Similar to what polynomials of $1/(1-q)$ does the function $\Gamma (n) (-\log (q))^{-n}$ behave near $q=1$?

Question

What polynomial of $\frac1{1-q}$ should we add to $\Gamma (n) (-\ln q)^{-n}$ so the result to be zero at $0$ and the pole to disappear?

Answer 1

Below is an explicit formula that might be amenable to the OP's needs. The 'polynomial family' can be given in terms of the Norlund polynomials, defined through the generating function $$ \Big( \frac{t}{e^t-1} \Big)^s e^{x\,t} = \sum_{k=0}^\infty B_k^{(s)}(x) \frac{t^k}{k!} $$ In what follows, $B_k^{(s)}= B_k^{(s)}(0).$ Taking $s = -n$ and $t=\log(1-x)$ in the generating function means $$ \Big( \frac{-x}{\log(1-x)} \Big)^n = \sum_{k=0}^\infty B_k^{(-n)} \frac{\log^k(1-x)}{k!} $$ It is known, Digital Library Math. Func. 24.16.4 $$ \log^k(1-x)=k \,(-x)^k\sum_{m=0}^\infty \frac{B_m^{(m+k)}}{m+k} \frac{(-x)^m}{m!} $$ Insert this later expression into the penultimate and you have a double series.
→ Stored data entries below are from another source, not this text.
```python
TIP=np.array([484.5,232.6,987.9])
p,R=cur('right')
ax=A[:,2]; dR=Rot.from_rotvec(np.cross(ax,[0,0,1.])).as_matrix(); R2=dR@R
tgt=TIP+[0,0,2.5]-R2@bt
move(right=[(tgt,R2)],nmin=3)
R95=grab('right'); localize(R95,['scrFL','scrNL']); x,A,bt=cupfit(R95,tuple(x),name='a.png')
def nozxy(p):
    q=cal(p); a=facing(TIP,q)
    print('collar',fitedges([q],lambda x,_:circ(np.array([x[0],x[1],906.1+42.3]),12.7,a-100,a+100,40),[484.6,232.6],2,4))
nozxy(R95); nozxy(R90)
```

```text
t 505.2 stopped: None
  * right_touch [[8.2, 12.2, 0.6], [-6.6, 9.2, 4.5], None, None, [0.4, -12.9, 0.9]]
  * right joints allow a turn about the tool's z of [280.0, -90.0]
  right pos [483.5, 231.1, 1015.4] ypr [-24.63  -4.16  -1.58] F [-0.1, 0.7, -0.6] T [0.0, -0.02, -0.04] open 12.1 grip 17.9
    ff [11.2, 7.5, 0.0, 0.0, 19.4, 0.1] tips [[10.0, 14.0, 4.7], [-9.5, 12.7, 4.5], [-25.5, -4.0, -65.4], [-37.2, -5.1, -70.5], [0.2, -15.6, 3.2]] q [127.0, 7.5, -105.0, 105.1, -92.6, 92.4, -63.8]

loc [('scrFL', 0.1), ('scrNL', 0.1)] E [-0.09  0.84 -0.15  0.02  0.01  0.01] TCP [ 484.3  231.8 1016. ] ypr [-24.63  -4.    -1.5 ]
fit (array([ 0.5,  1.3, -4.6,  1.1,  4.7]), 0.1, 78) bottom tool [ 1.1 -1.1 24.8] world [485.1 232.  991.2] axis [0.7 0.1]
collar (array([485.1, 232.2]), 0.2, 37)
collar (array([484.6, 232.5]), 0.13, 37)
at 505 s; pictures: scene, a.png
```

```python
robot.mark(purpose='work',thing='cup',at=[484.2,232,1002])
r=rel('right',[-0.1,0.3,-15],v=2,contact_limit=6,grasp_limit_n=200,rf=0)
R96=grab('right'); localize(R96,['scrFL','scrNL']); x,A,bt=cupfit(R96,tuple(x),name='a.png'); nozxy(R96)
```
Do a series rearrangement. (Hansen, A Table of Series of Products pg 14-15 has a slew of them.) You'll get

$$ \Big( \frac{-x}{\log(1-x)} \Big)^n =1+\sum_{m=1}^\infty \frac{(-x)^m}{m} \sum_{k=1}^m \frac{B_k^{\,(-n)}}{(k-1)!} \frac{B_{m-k}^{\,(m)}}{(m-k)!}$$

These particular Norlund polys can be written, I believe, as Stirling numbers of the 1st and 2nd kind, but that obfuscates the derivation.